Formulating a Strategic Data Management Plan to meet Storage Management Metrics through NetApp Training
Strategic data management plan has the potential to change the calculus by why the data management groups purchase, manage, and structure information storage. It is not only a force that drives technological transformation, but it can also be critical for economic transformation as well. As far as effective data management in the definition is concerned, it is all about handling, documenting, organizing, and enhancing available research data. Most organizations are not even aware of the connection between storage management metrics and data management plans, and how providing NetApp training to the employees can achieve these goals.
To that end, let’s discuss some of the important metrics now.
What You Need to Know About Storage Management Metrics
Storage is a part of the foundational technologies that are still considered a mystery in an IT environment. Most people consider it a bunch of high-potential hard drives that holds an organization's data assets. But the moment you start peeling off that definition, you realize how storage is so much more. Also, when an organization face trouble with storage, going down to the root cause can be quite a challenge in itself. It can become highly frustrating to resolve it, especially when it's intermittent.
This is where data management plan comes in. The plan is directly associated with the data storage metrics that are important. These include:
Latency
It is the single most important metric that every data management plan must incorporate. In storage, latency is the time required for an operation to complete on storage. High latency has an immediate and direct impact on workloads operating on that specific storage. If the figure of latency falls between 20 and 30 milliseconds, it is a matter of concern.
Capacity
This one's the most common and essential part of the storage management metrics. Since NetApp training also includes storage management service and tech, it is easier for the trained employees to figure out any existing storage problem with this single metric. The capacity factor highlights when the disk space is running out. People with NetApp training and certification can find out much more than the remaining capacity when this happens. This includes provisioning and de-duplication.

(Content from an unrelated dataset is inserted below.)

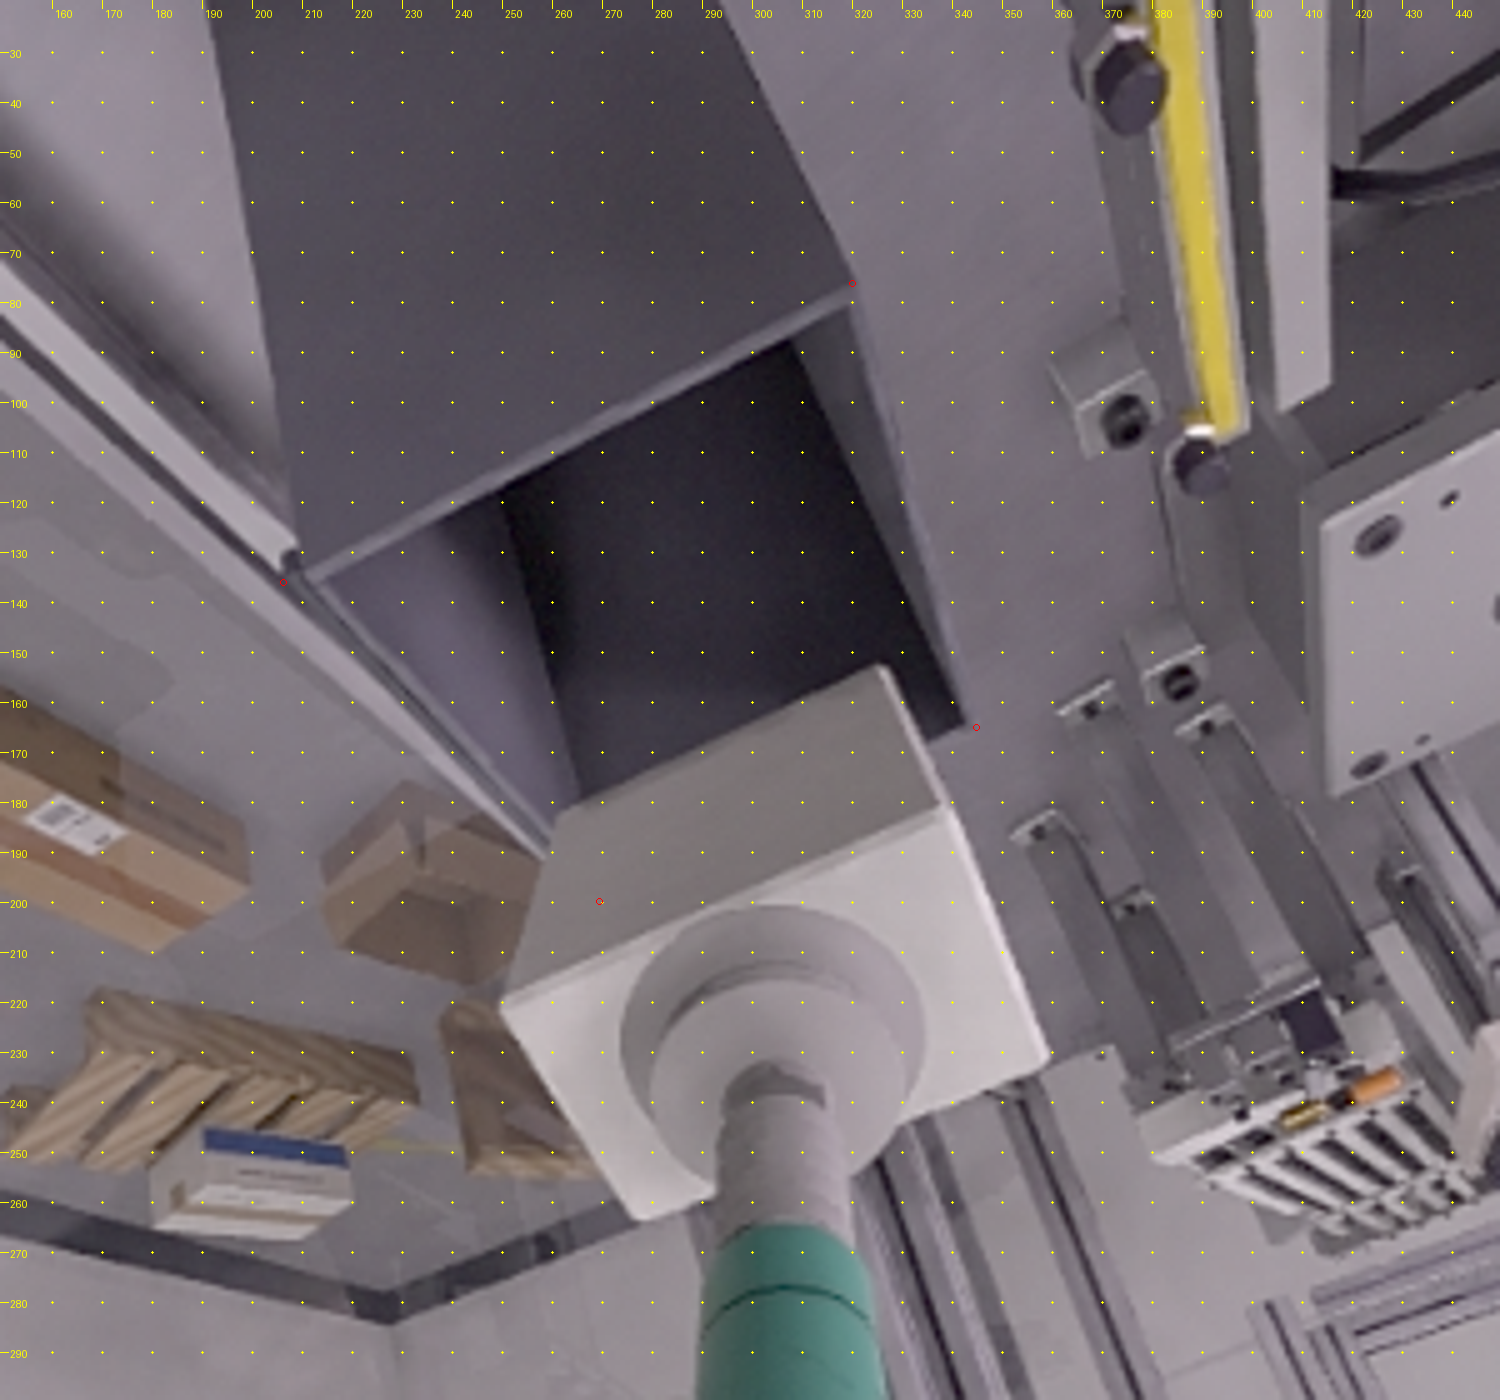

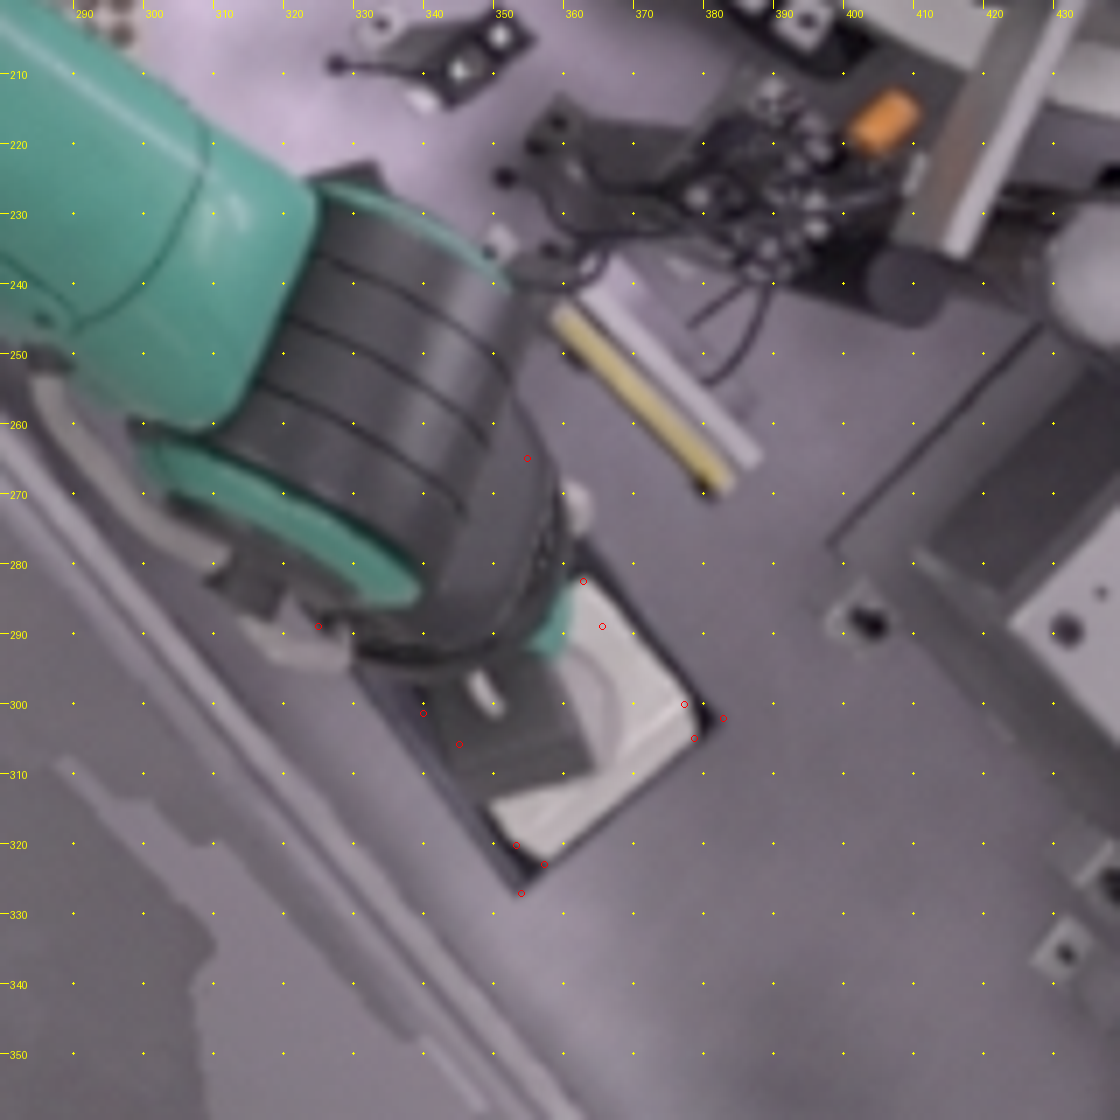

While these technologies complicate the monitoring of capacity for a layman, they are easily readable and understandable by a trained individual and often help organizations get a lot from this storage metric.
IOPS
IOPS refer to Input/Output Operations Per Second, which is another common yet important metric that highlights the amount of reading and writes operations the storage can handle. IOPS play an important role in storage management capacity, particularly because of virtualization in desktop projects. It is important to take these metrics into account and understand them to ensure mission-critical business applications as well as for formulating a strategic data management plan.
Establishing a Strategic Data Management Plan
A data management plan comprises of the basic concepts, procedures, and different elements involved in data management to make sure it works. The goal is to ensure you have an effective, organized, and well-thought-out system to manage your data throughout the process. Indeed, data storage plays an important role. Once those metrics are used for data measurement, the plans would address those measurements to sought data after the research is complete. Moreover, it is also important to understand that the primary focus of any data management plan is to preserve and share data and not the management plan. Here's a step by step plan on how you can succeed with this.
Data Identification
The first and easiest step of a data management plan is to craft a data inventory. This should include:
- Data description and its type such as experimental, observational, survey responses, temporal, etc.
- The resources from where the data is generated or collected such as models, camera traps, word counts, image analysis, sensors, interviews, etc.
- Data storage and file formats used; for example, databases, digital video, algorithms, sound files, digital images, spreadsheets, computer code, etc.
- The volume of data
- The software incorporated in the process
An employee with NetApp training can easily put down a complete inventory and use the summary to get started with step one.
Data Organizing
An organization may use different methods to organize data. Depending on the type of data you are dealing with, some may require planning and commitment to implement. While quality control and data organization methods are very important, it should not be treated as a significant portion of the fundamental data management plan.
Data Documentation
The only way data is considered useful is if it has context, worth, or meaning. Metadata is the best way to give data its usefulness. Using supplementary files, such as data dictionary, is also a way to achieve that goal. Limiting or eliminating uncertainty is the ultimate target of data documentation.
Data Storage
And we are back to storage management. Where the data is kept, and the security measures taken to keep it protected are two very important concerns of data management plan. In any data plan, data sharing and preservation should take precedence. Certifications such as ONTAP Storage concepts and NetApp Data Protection Administration help teams come to grips with data storage and management setbacks.
Regardless of the volume of data, you will be dealing with, you should be very careful with your storage system and ensure that it meets the requirements of the research project. While hard drives, USB drives, and disks are easy and affordable solutions, they may not be the most secure options. It is easy to destroy or lose such storage mediums. There should always be multiple and secure ways to backup and store research data.
In addition to offering the right training for better decision making, it is also important for effective data management to begin when research is in its design stage. Always consider the storage management metrics to meet its requirements and think critically about preserving and sharing research data to determine if there's a need to prohibit or limit certain procedures, or if any further steps need to be taken to make the procedure smoother.